Negotiating the Wilderness of Bounded Rationality through Robust Policy

We show how the “wilderness of non-rationality" posed for the policymaker may be negotiated by designing a robust Taylor-type monetary rule across a RE NK model and competing behavioural alternatives. The latter consist of a model with “Euler learning" and a bounded rational one with myopia due to Gabaix (2020). For the former expectations of endogenous variables take the form of a general heuristic rule, encompassing simple adaptive expectations, that is supported by an experiment study. This gives four competing NK models, the benchmark one with rational expectations (model RE), Euler learning with a simple adaptive expectations heuristic rule (model EL-SAE), Euler learning with the general rule (model EL-GAE) and the Gabaix bounded rational model (model BR). In our novel forward-looking approach, policymakers weight models based on relative forecasting performance rather than Bayesian model averaging. Our main results are: first, three models completely dominate model EL-SAE with weights wRE = 0.4, wEL−GAE = 0.32 and wEL−BR = 0.28. Second, whereas Bayesian model averaging would design a welfareoptimized rule that hits the ZLB with a probability solely based on the Gabaix model, we find that our prediction pool using these weights choice has a significant impact on the robust optimized rule. Third, there are significant differences between the optimized rules for each model separately highlighting the need for seeking a robust rule.

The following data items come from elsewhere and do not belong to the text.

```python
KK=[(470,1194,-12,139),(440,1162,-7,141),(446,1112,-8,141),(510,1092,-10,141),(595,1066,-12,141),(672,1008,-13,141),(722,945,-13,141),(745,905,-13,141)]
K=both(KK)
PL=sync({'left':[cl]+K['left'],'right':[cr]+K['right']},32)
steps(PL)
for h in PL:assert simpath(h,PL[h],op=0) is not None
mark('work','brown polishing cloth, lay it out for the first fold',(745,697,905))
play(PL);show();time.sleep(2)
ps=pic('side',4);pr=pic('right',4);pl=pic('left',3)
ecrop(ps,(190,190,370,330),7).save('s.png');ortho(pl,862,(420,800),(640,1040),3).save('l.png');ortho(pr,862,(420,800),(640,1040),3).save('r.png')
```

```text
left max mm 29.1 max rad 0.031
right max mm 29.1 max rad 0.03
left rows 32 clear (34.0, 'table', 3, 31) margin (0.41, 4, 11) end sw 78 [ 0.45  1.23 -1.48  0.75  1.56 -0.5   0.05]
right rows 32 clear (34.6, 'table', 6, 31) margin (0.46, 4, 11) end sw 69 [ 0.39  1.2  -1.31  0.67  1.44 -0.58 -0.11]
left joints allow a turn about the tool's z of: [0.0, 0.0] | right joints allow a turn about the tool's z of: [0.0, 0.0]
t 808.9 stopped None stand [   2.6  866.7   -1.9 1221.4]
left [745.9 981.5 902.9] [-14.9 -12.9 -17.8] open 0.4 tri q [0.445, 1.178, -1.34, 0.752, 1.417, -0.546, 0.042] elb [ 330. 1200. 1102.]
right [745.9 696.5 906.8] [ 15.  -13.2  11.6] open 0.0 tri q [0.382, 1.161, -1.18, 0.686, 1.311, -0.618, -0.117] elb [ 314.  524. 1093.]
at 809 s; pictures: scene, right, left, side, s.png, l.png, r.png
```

Fourth, we find that robust optimized rule found using optimal pooling weights is very close to the price level rule. This confirms good robustness properties of such a rule found in other studies. Finally to achieve a probability of hitting the ZLB constraint on the nominal interest rate of 5% per quarter, the robust optimal rule requires a target (steady-state) net inflation annual rate of between 3% and 4%.